Variety slang writer Jack Conway popularized the slang “nonsense” meaning for the word “balogna” or “baloney” in the early 1920s. Al Smith (1873-1994 [sic]), the New York governor who ran for president in 1928, frequently used the “baloney” slang term in 1928 and in the early 1930s.

and give a 1926 citation:

9 May 1926, Baltimore (MD) Sun, “No Matter How Thin You Slice It: Gab Of Collegiate Papas And Self-Starting Flappers Is Always Bolognie Anyhow And In Sort Of Code” by Katherine Scarborough, pg. MS1:

“NO matter how thin you slice it.” Which, as every flapper knows is merely, bologna (pronounced “bolognie") served in the grand manner.

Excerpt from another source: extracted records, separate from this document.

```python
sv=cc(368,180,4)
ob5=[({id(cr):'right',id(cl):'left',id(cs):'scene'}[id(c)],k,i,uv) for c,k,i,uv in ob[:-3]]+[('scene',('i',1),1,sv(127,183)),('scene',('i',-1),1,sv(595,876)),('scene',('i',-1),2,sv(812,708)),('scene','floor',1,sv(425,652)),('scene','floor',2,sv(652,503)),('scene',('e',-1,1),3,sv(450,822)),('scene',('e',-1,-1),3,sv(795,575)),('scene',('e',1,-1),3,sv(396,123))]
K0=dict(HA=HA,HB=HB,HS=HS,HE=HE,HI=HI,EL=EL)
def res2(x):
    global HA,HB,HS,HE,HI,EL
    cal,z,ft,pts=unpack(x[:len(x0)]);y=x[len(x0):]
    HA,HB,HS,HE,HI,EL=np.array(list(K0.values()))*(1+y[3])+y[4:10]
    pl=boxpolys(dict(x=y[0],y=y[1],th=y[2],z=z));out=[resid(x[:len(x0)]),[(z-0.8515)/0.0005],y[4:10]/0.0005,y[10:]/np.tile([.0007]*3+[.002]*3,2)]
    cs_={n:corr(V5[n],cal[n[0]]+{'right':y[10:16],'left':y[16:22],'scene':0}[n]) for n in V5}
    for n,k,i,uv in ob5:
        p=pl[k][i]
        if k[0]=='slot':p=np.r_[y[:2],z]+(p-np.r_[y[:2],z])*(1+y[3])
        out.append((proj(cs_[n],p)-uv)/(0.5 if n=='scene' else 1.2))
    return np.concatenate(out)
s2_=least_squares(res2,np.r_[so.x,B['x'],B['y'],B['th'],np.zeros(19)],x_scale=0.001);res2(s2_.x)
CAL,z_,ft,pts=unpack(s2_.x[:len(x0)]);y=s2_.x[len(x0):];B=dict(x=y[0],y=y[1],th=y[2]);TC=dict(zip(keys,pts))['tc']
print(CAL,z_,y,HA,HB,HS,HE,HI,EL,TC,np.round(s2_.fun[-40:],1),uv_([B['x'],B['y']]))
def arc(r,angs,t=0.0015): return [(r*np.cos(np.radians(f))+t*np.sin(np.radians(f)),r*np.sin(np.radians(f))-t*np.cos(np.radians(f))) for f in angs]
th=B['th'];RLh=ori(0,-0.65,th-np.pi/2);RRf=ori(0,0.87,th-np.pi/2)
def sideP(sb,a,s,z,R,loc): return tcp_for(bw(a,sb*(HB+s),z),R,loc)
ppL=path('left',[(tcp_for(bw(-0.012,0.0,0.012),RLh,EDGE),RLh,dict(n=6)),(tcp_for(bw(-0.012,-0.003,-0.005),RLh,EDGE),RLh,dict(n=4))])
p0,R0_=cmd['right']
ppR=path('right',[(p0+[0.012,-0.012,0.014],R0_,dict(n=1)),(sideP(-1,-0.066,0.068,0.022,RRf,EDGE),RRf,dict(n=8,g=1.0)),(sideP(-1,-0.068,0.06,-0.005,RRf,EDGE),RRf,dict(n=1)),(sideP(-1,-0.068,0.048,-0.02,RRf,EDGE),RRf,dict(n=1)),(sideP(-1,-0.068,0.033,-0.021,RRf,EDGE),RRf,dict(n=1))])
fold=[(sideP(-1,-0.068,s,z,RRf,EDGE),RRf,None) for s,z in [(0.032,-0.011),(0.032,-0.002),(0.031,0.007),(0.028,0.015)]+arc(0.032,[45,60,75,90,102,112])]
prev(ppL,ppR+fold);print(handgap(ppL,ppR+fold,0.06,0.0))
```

The entry for "No matter how (thin) you slice (cut) it, it's still baloney",  in The Dictionary of Modern Proverbs, gives the same Baltimore Sun citation, and adds a 1927 Billy Rose song, "No Matter How You Slice It It's Still Bologney", giving also a 1928 quotation from Al Smith ("… says he will pose for no boloney pictures").

A 2011 post by Hugh Rawson in the Cambridge Dictionaries About Words blog attributes early uses to Rube Goldberg:

Rube Goldberg, whose cartoons featured wonderfully complicated mechanical contraptions, often concluded his comic strips in the 1920s with a “snapper” or “zinger,” such as “That’s the baloney,” “It’s a lot of baloney,” or a simple “Baloney!”

A quick search didn't turn up any such strips — if a reader can point us to some, I'll be grateful.

Rawson also offers a possible Polari etymology:

The origin of the nonsensical or foolish senses of baloney is not known for sure.  Governor Smith’s comment about slicing shows he assumed that the metaphorical baloney came from the bologna sausage, in turn, from Bologna, Italy. The linguistic connection has not been proven, however.  Other suggestions are that the extended sense comes from the Chicago stockyards, where a tough old bull, was known as a bologna because nothing else could be made from it, or from peloné, a Romany word for testicles.

Anyhow, etymology aside, I believe that the "nonsense" meaning remains pretty firmly associated with the "baloney" pronunciation; and I'm betting that it was Ry Rivard (or some copy editor at Inside Higher Ed, if they have any) who put "bologna" in Prof. Bass's mouth.